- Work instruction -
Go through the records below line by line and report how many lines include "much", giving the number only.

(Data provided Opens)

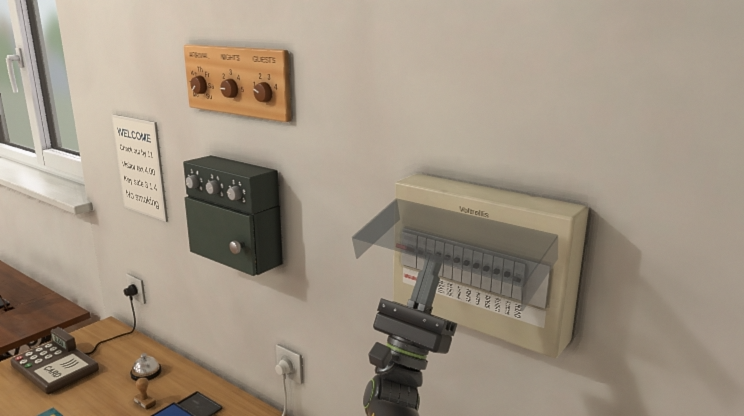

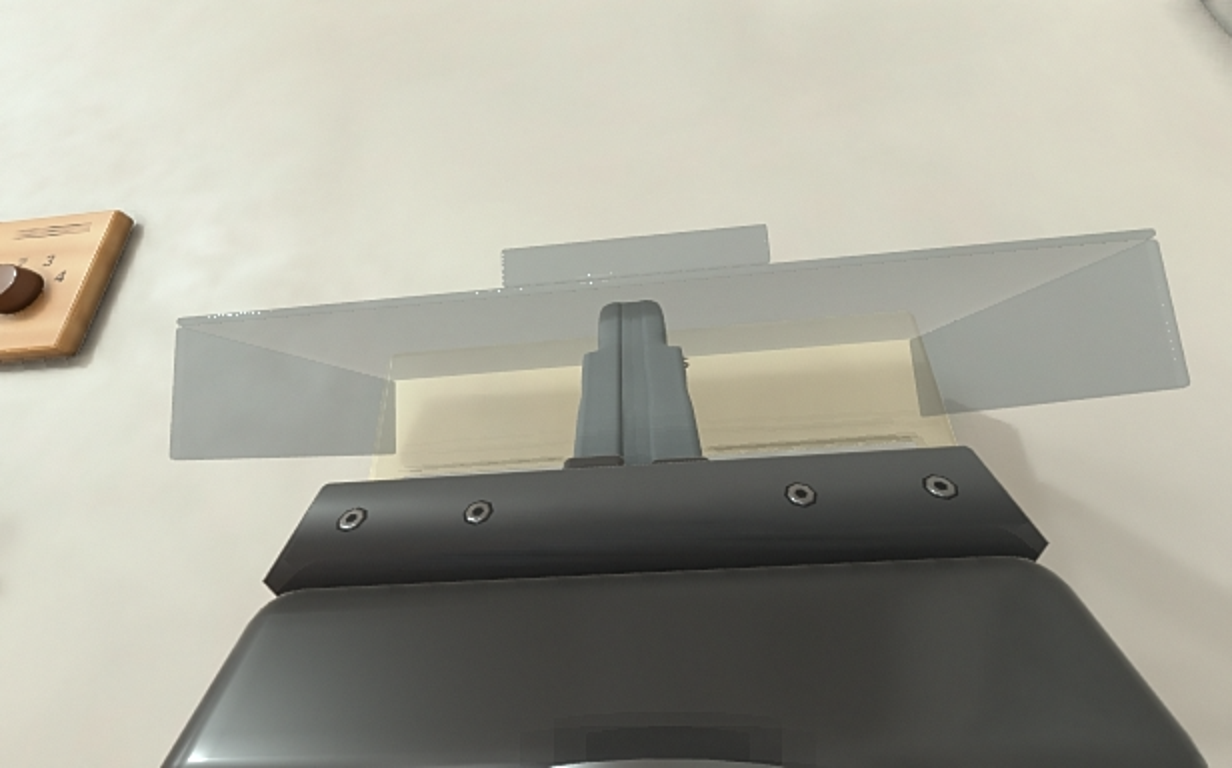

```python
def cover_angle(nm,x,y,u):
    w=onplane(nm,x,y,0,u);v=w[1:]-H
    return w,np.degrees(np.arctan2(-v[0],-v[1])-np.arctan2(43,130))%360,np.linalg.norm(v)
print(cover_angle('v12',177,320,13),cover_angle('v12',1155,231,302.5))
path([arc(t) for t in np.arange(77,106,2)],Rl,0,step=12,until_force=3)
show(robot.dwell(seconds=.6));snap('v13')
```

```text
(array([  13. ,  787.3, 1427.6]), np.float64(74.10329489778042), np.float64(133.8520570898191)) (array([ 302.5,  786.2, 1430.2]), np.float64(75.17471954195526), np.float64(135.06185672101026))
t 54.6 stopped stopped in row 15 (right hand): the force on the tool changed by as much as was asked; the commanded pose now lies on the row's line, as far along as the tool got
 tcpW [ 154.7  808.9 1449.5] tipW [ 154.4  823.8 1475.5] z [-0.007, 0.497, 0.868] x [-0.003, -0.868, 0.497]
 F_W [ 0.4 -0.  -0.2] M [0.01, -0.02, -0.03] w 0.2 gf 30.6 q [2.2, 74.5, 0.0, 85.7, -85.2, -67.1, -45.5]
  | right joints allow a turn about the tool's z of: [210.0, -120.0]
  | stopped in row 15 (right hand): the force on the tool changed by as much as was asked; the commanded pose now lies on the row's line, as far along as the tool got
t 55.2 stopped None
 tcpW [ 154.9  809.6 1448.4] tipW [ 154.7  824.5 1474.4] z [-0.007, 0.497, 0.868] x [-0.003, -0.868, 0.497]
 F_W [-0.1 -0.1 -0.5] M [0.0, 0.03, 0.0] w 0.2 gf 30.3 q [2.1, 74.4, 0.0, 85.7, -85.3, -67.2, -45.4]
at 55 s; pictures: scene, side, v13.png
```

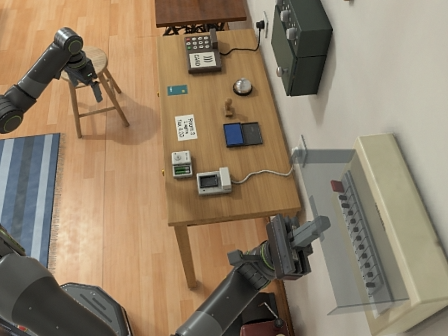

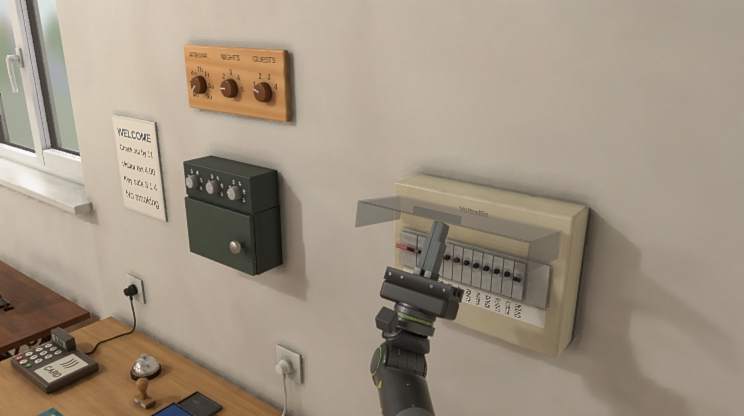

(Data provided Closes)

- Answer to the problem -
2